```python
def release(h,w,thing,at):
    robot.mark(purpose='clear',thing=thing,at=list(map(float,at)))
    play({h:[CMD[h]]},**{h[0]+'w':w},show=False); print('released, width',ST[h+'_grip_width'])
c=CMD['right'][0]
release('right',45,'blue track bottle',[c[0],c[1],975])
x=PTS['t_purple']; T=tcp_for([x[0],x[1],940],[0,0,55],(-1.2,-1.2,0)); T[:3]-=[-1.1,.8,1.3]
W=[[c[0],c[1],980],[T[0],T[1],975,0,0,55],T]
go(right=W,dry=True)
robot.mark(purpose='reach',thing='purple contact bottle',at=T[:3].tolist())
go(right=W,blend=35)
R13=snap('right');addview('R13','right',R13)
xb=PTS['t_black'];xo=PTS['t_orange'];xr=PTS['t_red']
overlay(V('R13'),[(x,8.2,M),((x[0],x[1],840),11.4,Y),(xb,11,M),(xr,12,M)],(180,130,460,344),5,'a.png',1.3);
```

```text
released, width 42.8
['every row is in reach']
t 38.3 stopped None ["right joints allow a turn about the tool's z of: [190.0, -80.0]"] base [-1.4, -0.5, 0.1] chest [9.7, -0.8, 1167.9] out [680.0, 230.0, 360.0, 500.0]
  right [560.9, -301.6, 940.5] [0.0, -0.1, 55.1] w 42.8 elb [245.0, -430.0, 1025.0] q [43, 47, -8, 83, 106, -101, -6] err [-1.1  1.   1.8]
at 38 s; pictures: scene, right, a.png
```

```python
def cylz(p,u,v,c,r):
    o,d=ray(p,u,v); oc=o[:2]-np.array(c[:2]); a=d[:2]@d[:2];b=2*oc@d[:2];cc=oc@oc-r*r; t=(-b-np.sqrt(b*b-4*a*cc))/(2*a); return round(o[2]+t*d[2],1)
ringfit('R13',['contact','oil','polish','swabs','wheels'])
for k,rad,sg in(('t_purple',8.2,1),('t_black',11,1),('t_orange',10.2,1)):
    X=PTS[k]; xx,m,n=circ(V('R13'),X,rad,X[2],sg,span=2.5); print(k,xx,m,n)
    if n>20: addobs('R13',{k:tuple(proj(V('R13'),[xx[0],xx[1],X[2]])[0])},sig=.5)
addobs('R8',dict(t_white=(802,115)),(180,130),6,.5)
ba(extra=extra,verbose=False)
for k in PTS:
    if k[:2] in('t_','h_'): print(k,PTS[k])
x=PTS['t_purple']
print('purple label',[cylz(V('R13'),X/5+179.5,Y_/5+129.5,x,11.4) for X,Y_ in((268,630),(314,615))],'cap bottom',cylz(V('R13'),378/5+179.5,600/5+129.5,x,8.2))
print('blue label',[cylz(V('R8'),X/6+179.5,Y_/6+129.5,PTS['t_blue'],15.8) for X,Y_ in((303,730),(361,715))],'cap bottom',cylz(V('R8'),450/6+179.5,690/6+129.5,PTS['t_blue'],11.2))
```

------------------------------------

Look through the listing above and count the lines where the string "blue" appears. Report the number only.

2